A number of statements here deserve mention:

Justification of statements

Notice that the writer of STT often does not justify his statements. I can sympathise with him on that; finding data and research that justifies one's statements can be a lot of work; I have read and written reams of stuff in order to justify my statements. It's a lot easier just to write something and hope that someone will believe it, as Mr STT does.


Supporting arguments and evidence for most of my statements on this page can be found by following the links provided on this page. Most of the links connect to other pages of mine. Should you want to go direct to original and independent sources go to my page Wind Links, or use this link for matters concerning health and wind turbines, or this for matters concerning wind tubines and noise.
STT "This post explains who we are"

Who is he?, or who are they? The post does not tell us. No names are given. The reader should ask why he or they are not willing to give their names? It seems obvious that the reason is that they are telling lies and they don't want to be held to account.

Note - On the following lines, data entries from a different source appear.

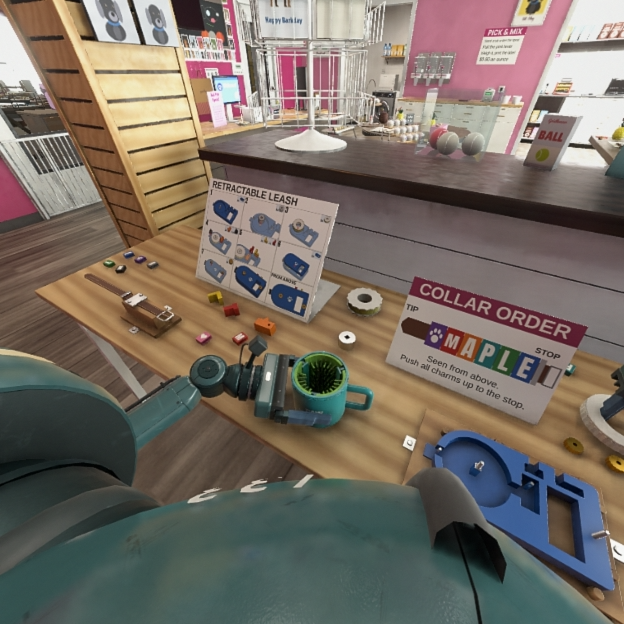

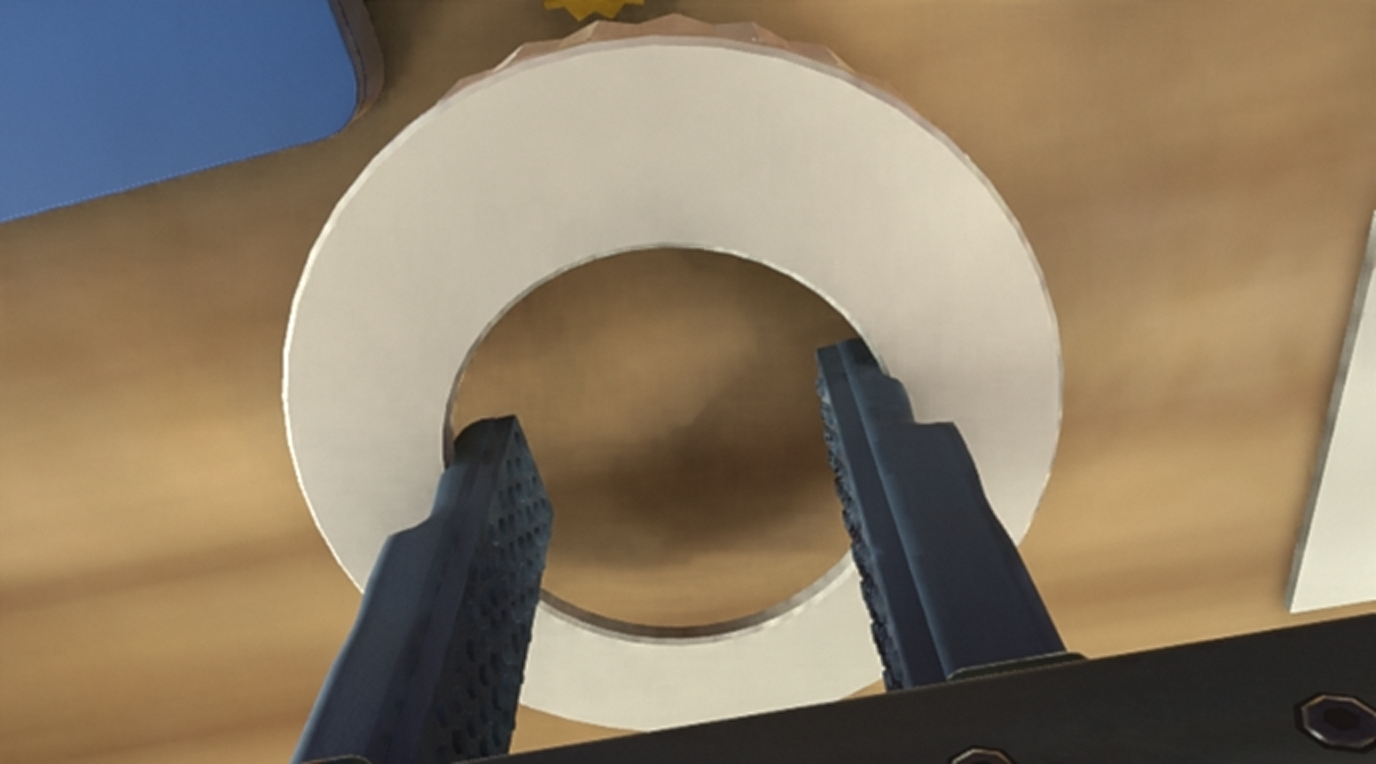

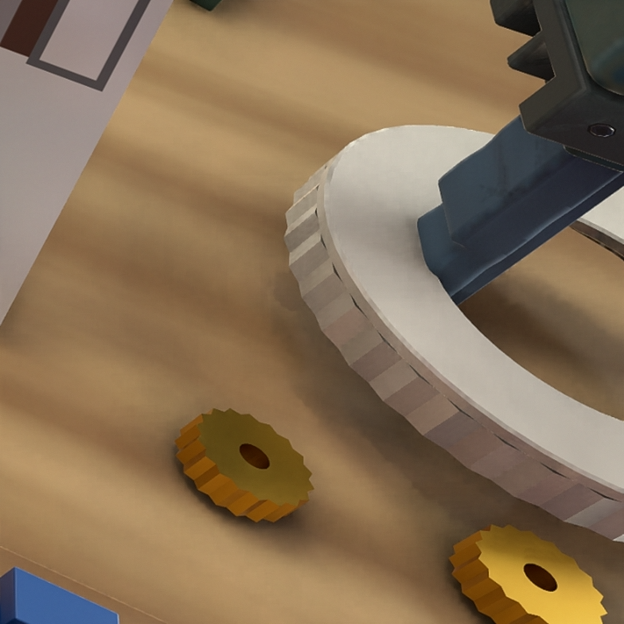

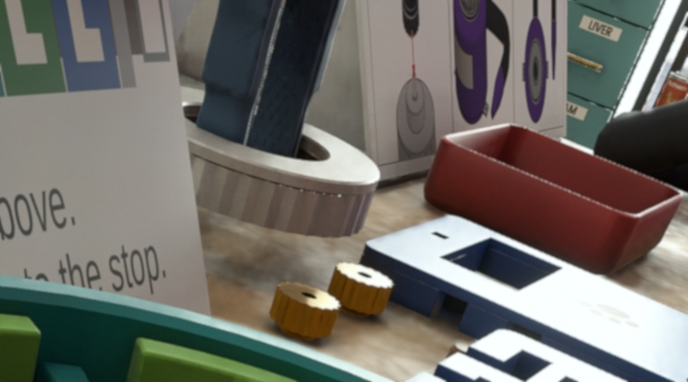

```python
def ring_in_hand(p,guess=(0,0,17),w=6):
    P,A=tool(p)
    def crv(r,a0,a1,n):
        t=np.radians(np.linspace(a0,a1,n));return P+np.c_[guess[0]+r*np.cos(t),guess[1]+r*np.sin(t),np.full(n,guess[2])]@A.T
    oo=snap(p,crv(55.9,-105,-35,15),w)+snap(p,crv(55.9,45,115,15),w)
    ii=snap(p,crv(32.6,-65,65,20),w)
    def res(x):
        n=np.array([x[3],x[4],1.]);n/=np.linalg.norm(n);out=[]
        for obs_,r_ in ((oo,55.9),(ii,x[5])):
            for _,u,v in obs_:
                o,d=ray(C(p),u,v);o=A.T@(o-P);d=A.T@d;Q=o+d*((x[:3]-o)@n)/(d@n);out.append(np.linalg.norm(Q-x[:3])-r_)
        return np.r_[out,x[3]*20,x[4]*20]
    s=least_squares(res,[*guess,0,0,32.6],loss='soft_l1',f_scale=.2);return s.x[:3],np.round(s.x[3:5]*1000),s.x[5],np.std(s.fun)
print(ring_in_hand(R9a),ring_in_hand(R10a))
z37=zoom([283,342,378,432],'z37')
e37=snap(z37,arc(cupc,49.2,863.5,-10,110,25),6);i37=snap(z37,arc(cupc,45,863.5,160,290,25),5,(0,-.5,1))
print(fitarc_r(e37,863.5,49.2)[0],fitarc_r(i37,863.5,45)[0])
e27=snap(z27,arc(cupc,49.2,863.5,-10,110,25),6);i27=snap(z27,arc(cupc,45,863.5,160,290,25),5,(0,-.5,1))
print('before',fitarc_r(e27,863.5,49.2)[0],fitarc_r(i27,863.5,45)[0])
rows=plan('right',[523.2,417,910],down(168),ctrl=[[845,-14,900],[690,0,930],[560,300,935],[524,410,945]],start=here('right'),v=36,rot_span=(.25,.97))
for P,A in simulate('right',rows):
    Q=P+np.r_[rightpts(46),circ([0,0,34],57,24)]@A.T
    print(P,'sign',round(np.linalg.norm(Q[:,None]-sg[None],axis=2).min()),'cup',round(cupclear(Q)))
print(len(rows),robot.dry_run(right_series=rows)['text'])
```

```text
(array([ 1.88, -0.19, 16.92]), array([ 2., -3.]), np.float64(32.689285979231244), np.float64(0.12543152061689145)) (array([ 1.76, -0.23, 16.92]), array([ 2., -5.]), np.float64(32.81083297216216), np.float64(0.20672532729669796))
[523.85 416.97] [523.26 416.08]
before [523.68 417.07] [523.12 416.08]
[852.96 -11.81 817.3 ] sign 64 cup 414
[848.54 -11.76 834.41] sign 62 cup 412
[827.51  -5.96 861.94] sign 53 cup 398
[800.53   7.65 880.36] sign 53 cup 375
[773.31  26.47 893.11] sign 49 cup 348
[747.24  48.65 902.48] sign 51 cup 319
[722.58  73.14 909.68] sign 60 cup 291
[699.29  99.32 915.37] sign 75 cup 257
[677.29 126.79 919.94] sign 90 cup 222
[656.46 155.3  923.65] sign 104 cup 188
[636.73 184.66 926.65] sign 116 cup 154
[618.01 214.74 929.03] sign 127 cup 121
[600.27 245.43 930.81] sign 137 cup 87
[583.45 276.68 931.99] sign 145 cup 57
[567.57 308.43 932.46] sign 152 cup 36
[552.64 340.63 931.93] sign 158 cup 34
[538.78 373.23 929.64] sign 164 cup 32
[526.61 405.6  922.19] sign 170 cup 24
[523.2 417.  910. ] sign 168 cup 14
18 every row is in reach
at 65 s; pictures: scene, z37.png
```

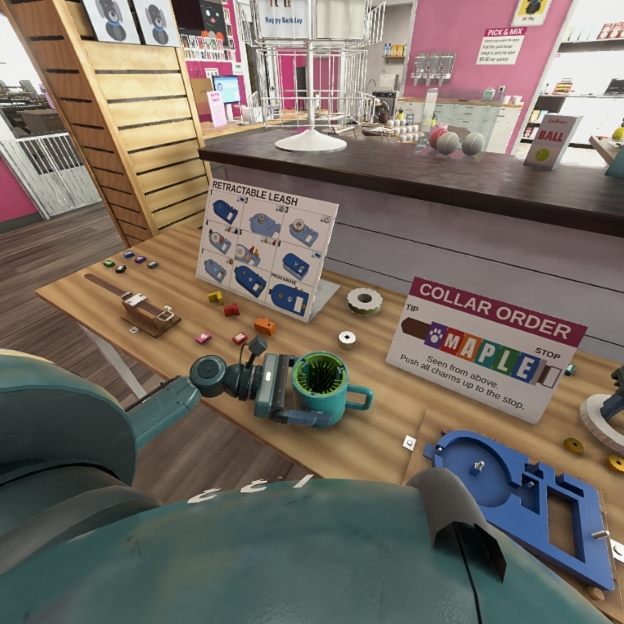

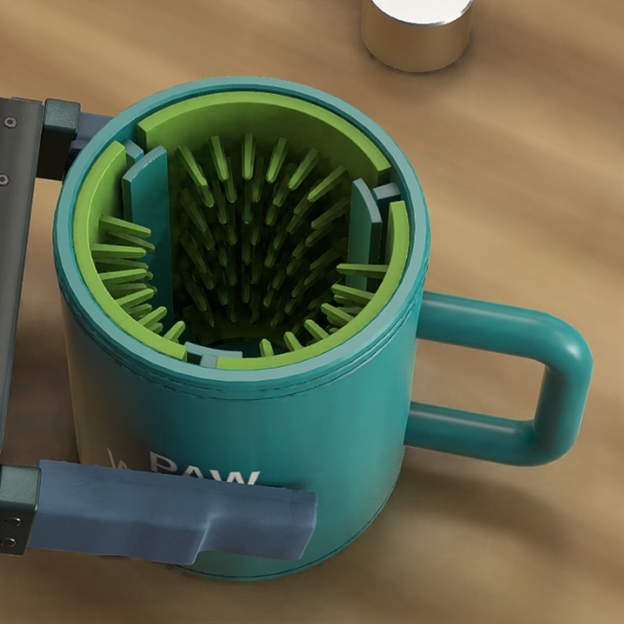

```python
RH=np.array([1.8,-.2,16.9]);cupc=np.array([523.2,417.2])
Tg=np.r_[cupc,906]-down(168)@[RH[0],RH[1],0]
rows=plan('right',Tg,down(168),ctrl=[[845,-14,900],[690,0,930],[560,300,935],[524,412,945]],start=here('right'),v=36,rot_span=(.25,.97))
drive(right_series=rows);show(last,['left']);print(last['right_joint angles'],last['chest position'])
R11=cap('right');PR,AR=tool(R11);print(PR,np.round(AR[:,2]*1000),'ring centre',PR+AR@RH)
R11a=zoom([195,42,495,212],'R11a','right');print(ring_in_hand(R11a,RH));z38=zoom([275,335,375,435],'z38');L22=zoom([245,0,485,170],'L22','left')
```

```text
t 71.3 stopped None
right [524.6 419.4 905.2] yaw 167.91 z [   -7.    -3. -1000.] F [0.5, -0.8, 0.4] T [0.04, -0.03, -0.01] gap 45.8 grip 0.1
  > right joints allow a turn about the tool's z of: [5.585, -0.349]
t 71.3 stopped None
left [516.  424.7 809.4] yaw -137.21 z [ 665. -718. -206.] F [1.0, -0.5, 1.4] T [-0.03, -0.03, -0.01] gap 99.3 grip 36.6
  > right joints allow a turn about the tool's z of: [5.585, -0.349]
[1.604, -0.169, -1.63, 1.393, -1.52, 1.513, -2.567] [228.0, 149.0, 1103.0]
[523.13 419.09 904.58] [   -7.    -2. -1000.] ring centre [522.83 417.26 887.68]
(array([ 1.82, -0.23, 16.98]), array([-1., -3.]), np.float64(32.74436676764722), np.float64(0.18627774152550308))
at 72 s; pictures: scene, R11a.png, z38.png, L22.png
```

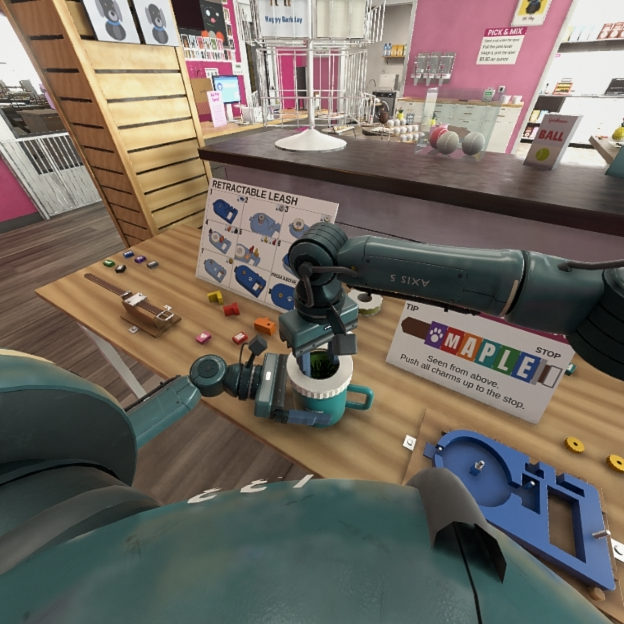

STT "We are surprised and alarmed by how the Green movement is now in bed with big industry."

This may be how they perceive the situation, but it is not the fact. Some parts of big industry are involved in building wind farms – there is money in it; some of big industry are also trying to minimise the adoption of renewable energy – there is more money in fossil fuels. The Green movement wants to reduce greenhouse gas production and slow climate change and ocean acidification. Neither big business nor the Green movement generally share the irrational fear or hatred of wind power that we see in the writers of Stop These Things.

STT "We are dismayed that people have been forced from their homes or have been made unwell by a government-sanctioned, tax-payer funded industry."

There are several falsehoods here:
Emissions intensity on the Australian NEM
Emissions intensity
Graph credit – Professor Mike Sandiford, University of Melbourne; data from the Australian Energy Market Operator (AEMO).
The substantial decline in emissions in SA were brought about by the building of wind farms starting from 2003.
STT "We are not convinced at the efficacy or efficiency of wind energy."

By efficacy Stop These Things (STT) is probably referring to greenhouse gas abatement; wind turbines certainly do replace fossil-fuel generated electricity and that certainly results in less greenhouse gas production (see the graph on the right). I have discussed the efficiency of wind energy above and in more depth elsewhere on this site; there is no valid reason for claiming that they are inefficient.

STT "We are not collectively climate-change 'deniers'. We are not NIMBYs."

A comment further down the page shows that at least some of their number are climate change deniers. The anti-wind power movement have not shown any justifiable reason for opposing wind power development other than personal dislike; I leave it to the reader to decide whether this constitutes NIMBYism. STT and like-minded people should be ashamed of themselves for slowing the replacement of killer coal-fired power stations with clean, environmentally friendly, renewable energy. If STT accept the reality of anthropogenic climate change (ACC, man-made climate change) then, again, they should be ashamed of themselves for standing in the way of reducing greenhouse gas emissions.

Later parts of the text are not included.